Between one December and another, a lot has changed for the Federal Reserve. The Fed ended 2023 with a bang and the promise of 10 rate cuts to kick in between 2024 and 2026. That number is now down to 8. In December 2023, the Fed Funds rate was between 5.25% and 5.50%. The Fed expected to deliver 3 rate cuts in 2024 bringing the Fed Funds rate to 4.50% to 4.75%. In 2024, the US Central Bank has actually delivered more than promised by bringing rates down to 4.25%-4.50%. But, the Fed is now worried about how sticky inflation could be and is moderating the pace of rate cuts over the next two years.
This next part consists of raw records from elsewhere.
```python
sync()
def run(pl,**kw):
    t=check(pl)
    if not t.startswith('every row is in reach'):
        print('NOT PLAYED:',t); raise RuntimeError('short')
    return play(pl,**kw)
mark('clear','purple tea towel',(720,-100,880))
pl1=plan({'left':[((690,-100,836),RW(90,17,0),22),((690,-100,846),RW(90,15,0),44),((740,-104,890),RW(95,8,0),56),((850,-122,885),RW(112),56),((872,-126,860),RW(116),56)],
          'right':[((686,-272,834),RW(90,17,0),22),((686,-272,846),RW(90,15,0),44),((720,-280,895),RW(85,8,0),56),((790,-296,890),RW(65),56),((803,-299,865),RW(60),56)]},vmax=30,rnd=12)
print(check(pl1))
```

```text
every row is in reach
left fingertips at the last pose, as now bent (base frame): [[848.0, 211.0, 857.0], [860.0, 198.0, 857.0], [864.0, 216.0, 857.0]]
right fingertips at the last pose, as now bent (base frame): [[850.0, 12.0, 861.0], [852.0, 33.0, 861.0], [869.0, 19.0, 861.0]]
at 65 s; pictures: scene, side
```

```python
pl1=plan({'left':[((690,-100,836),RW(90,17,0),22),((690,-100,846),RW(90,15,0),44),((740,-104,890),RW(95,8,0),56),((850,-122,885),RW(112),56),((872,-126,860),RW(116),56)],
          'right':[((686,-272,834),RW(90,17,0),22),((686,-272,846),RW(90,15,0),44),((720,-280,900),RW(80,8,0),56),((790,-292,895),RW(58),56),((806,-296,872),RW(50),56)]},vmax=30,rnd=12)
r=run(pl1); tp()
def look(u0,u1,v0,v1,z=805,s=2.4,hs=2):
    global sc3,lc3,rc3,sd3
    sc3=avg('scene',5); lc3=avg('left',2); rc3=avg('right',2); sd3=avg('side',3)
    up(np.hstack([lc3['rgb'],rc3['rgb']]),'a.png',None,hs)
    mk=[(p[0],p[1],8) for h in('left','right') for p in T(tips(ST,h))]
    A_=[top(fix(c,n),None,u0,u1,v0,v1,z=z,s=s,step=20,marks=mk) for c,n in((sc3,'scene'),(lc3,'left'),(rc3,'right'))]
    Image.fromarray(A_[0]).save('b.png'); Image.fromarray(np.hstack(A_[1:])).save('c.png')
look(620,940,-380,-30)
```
If we look beyond this year, last year’s projections promised 4 rate cuts in 2025 whereas this year’s forecast leaves room only for 2 rate cuts. Central Banks worldwide will find it hard to diverge from the Fed’s policy path and may be forced to slow down policy easing. The ramifications of fewer rate cuts will touch emerging markets and may trigger outflows. Interest rates moving down in 2025 are likely to be more backloaded than frontloaded.
The Fed’s messaging is clear: taming inflation in a short timeline is no easy task. This makes bonds a less attractive proposition in today’s context. So, investors will naturally tend to rely more on equities to create wealth and beat inflation. While equities may be up to the task, investors must be more cautious, wise, and value-conscious in their choices.